MATARAM | Mandalikaplus, - Pemalsuan Sertifikat Tanah Di Lombok Barat , 5 Orang Jadi Tersangka 1 Orang telah ditahan Polda NTB. Akan tetapi Polda NTB tidak serius ungkap kasus mafia tanah, karena baru satu orang yang ditahan padahal tersangka nya 5 orang, ada apa.? Hal itu dikatakan dengan nada kecewa, Oni Husain Al Djufri pada media ini.
Setahun berlalu laporan polisi terkait dugaan pemalsuan sertifikat tanah yang berlokasi di Desa Batulayar Lombok Barat, masih belum memperlihatkan titik terang. Pelapor selaku pemilik tanah bernama Daryl Alexander Pontin melalui kuasanya Oni Husain Al Djufri melaporkan oknum developer atau pemilik perusahaan pengembang perumahan bernama M dan B, per tanggal 4 Oktober 2021 lalu, setelah mengambil alih hak atas lahan seluas 3 hektar lebih menggunakan dokumen sertifikat yang dibuat ulang atau digandakan.
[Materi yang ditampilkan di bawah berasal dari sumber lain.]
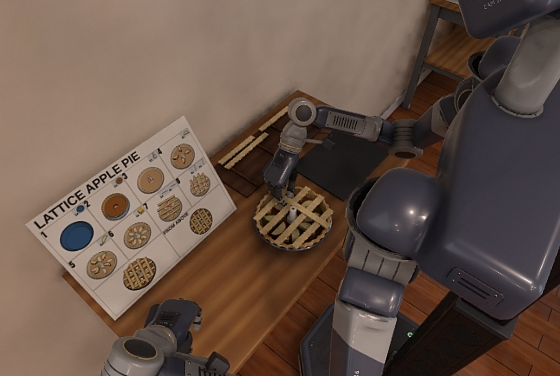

Pihak polisi bahkan telah menetapkan terlapor pengganda sertifikat sebagai tersangka, berikut dengan sejumlah perangkat desa, lembaga swadaya masyarakat setempat dan oknum pejabat di Badan Pertanahan Nasional (BPN) Lombok Barat. Namun sepanjang perjalanan penyelidikan dan penyidikan dari lima tersangka, polisi baru melakukan penahanan terhadap satu orang tersangka yakni pegawai BPN.
"Laporan kami ini terkait adanya kelompok atau mafia tanah yang membuat sertifikat tanah diatas tanah atau lahan yang telah bersertifikat. Luas lahan itu 2,79 hektar telah bersertifikat. Proses berjalan namun polisi itu baru menetapkan tersangka pada Oktober 2022 lalu setelah perjalanan panjang kami membuat laporan polisi. Telah ditetapkan 5 orang tersangka, namun baru satu orang yang ditahan di Mapolda NTB," ucap kuasa penyelesaian sengketa, Oni Husain Al Djufri di Mataram pada Selasa (8/11).
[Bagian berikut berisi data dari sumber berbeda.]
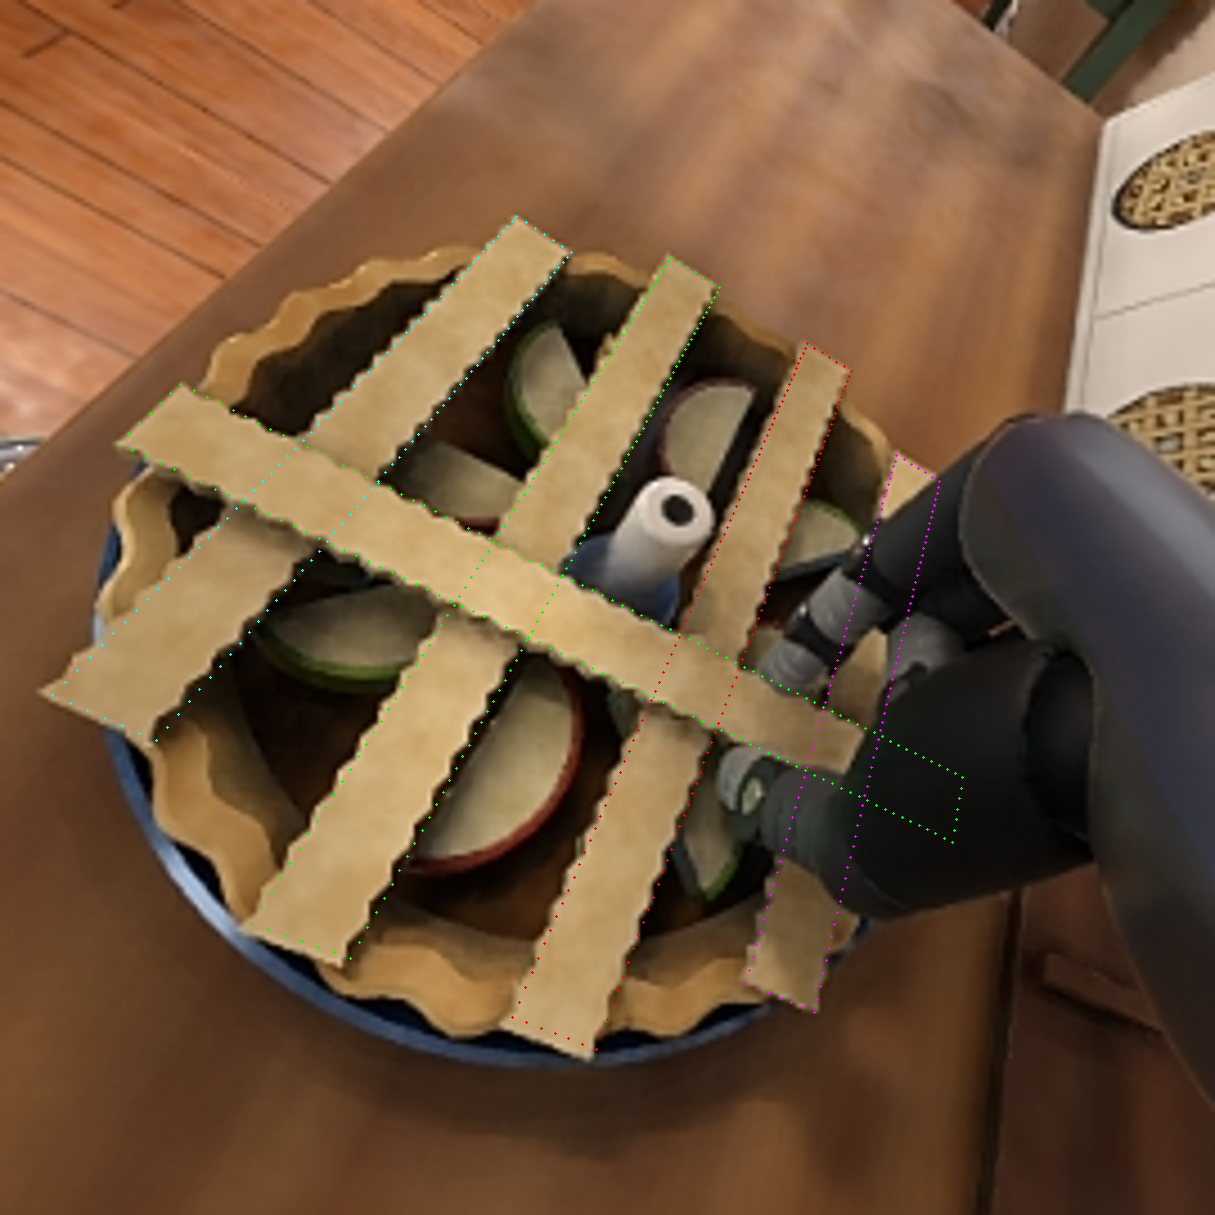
Oni Husain menyampaikan kekecewaannya terhadap kinerja polisi yang tidak mengindahkan instruksi pemerintah pusat, agar institusi polri di daerah melakukan upaya masif dalam pemberantasan mafia tanah. Disisi lain pihaknya mencurigai adanya intervensi yang dilakukan oleh empat tersangka lain sehingga tidak turut dilakukan penahanan.
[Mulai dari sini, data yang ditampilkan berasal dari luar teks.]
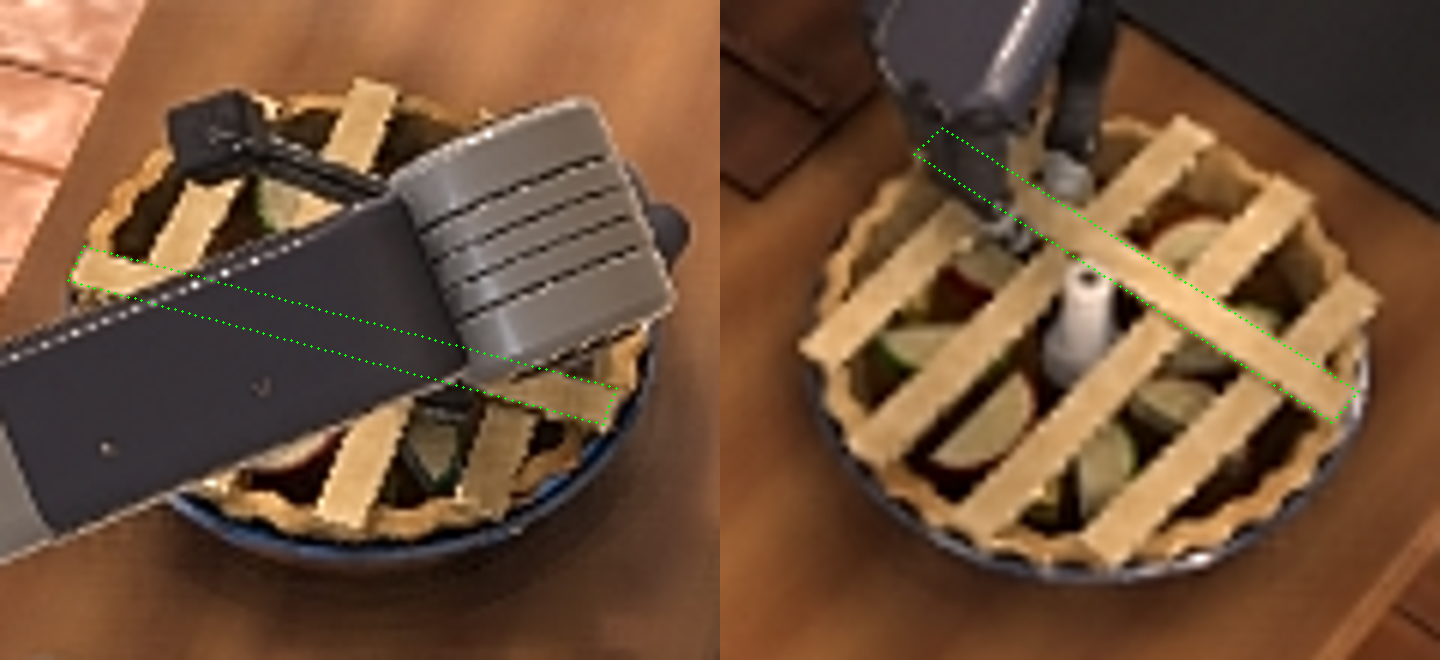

"Kami kecewa selaku pelapor, kenapa Polda NTB tidak menahan seluruh tersangka khususnya tersangka utamanya. Hanya yang ditahan itu satu orang pegawai BPN Lombok Barat, sementara tersangka lain tidak ditahan. Kami menyayangkan itu, kenapa institusi Polri bisa membiarkan tersangka bebas berkeliaran. Sudah jadi tersangka seharusnya ditahan agar tidak menghilangkan barang bukti," katanya.
Terkait intervensi ini, Oni Husain kembali mencontohkan pada analogi berbeda. Dimana satu tersangka yang ditahan polisi adalah petugas ukur di BPN setempat. Sementara menurut catatan kepolisian, kelompok ini telah menerbitkan 3 sertifikat palsu dari 2 sertifikat yang dimiliki untuk luas lahan tersebut. Karenanya ia berharap agar Polda NTB melakukan penahanan terhadap seluruh tersangka.
"Mestinya BPN tentu tidak dari petugas ukur, pertanggungjawaban bisa kepada Kepala BPN yang menerbitkan, laporan dari kami 2 sertifikat tapi yang muncul 3 sertifikat, satu sertifikatnya muncul menurut infonya tanpa dilakukan pengukuran. Jadi terkesan seperti terstruktur dan sistematis. Kami menduga Polda NTB mendapat intervensi dari para tersangka sehingga mereka tidak ditahan," pungkasnya.